Real higher ed not easy to find
The letter below was published in The Washington Times on Monday, March 18, 2019. It is followed by the link to a column titled “The ‘cowboy way’ under fire” which chronicles the fate of one western tradition under identity politics and political correctness. It also reports on The University of Wyoming’s new slogan “The World Needs More Cowboys.”
Gordon E. Finley, Ph.D.
https://www.researchgate.net/profile/Gordon_Finley
Real higher ed not easy to find
https://www.washingtontimes.com/news/2019/mar/18/letters-to-the-editor-real-higher-ed-not-easy-to-f/
If you are a coastal elite parent of progressive inclinations, there are a wide range of colleges and universities you can encourage your children to attend (“The ‘cowboy way’ under fire,” Web, March 17). If, however, you value a traditional liberal arts education and want your child to have one, you have a problem finding a non-ideological college or university that will provide it. Further, you need to think about whether you and your children want to incur substantial debt to turn out “social justice warriors.”

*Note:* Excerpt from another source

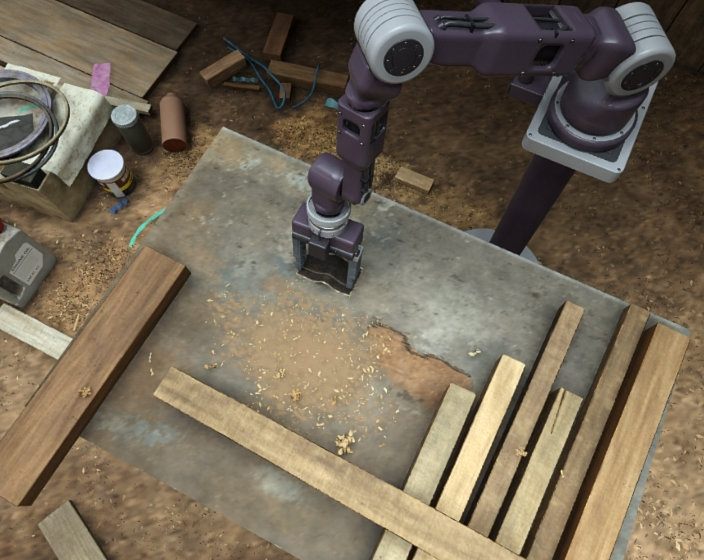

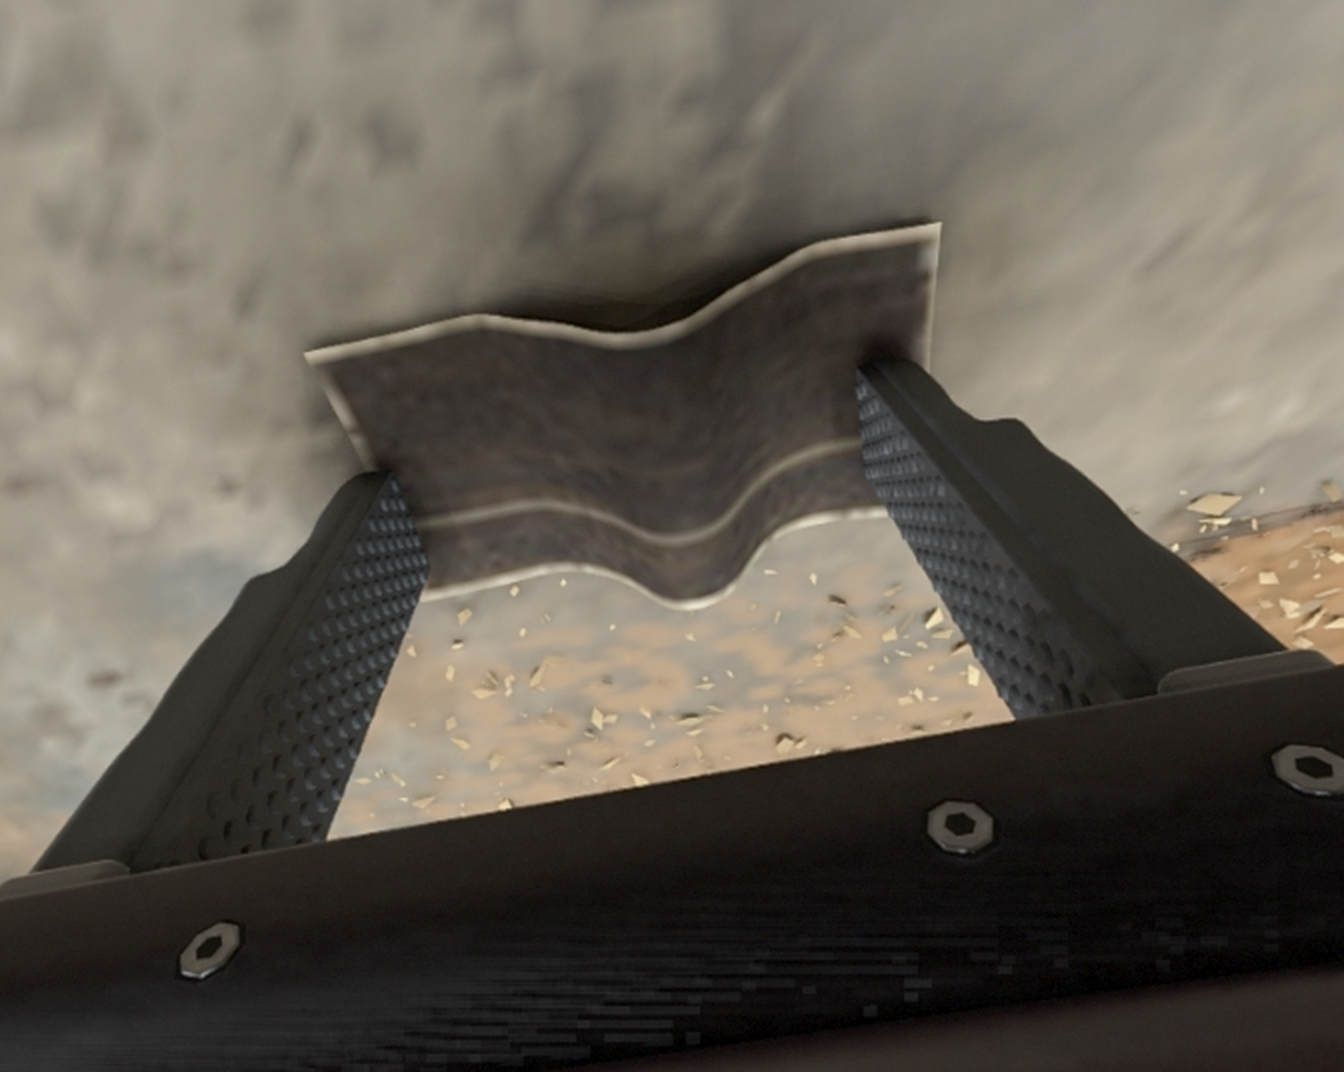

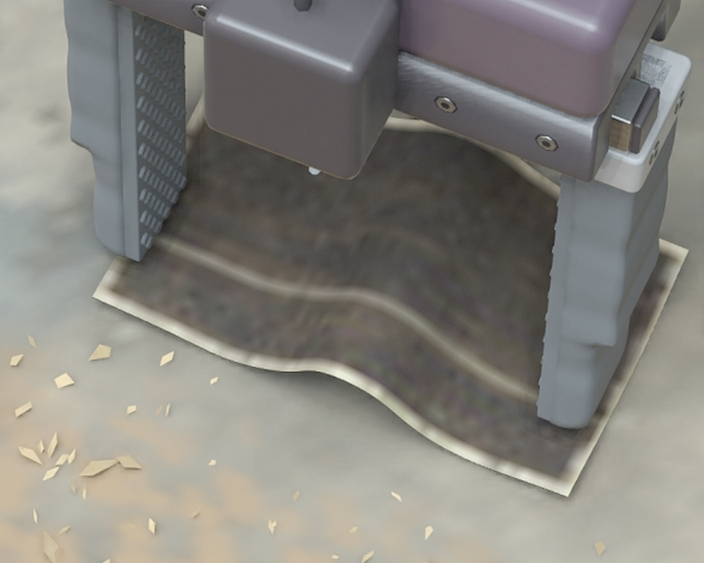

Political socialization used to be both the domain and responsibility of parents. Today, however, political socialization has been outsourced from the family to both lower and higher institutions of education.

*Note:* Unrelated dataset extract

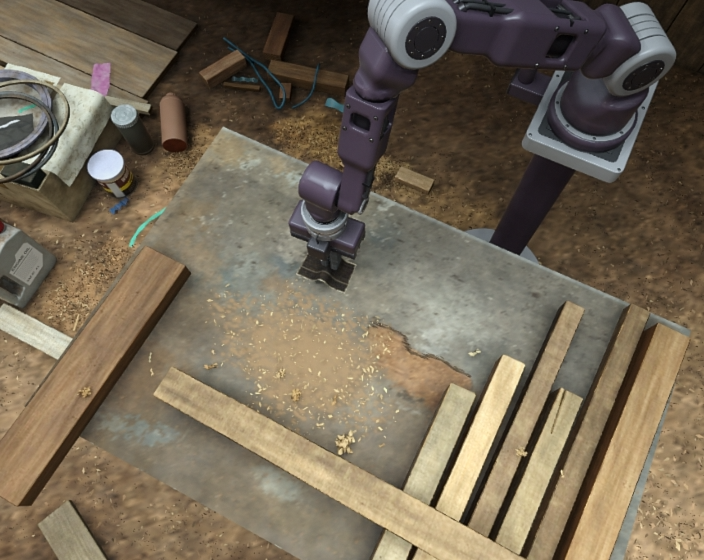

As both a father and a retired academic, I endorse the old adage that “You can lead a horse to water, but you can’t make it drink.” Nonetheless, for that sliver of parents who value self-reliance, grit and courage, a degree in “cowboy studies” may not make your children any worse off than a degree in “gender studies,” “race studies” or “victimology studies.”
GORDON E. FINLEY
Professor of psychology emeritus
Florida International University
Miami
The ‘cowboy way’ under fire
https://www.washingtontimes.com/news/2019/mar/17/the-cowboy-way-is-the-latest-target-of-political-c/
Increasingly wary of the unhelpful trouble caused by employing social justice warriors, companies in the UK would probably prefer a graduate in flower arranging to one in ‘gender studies’.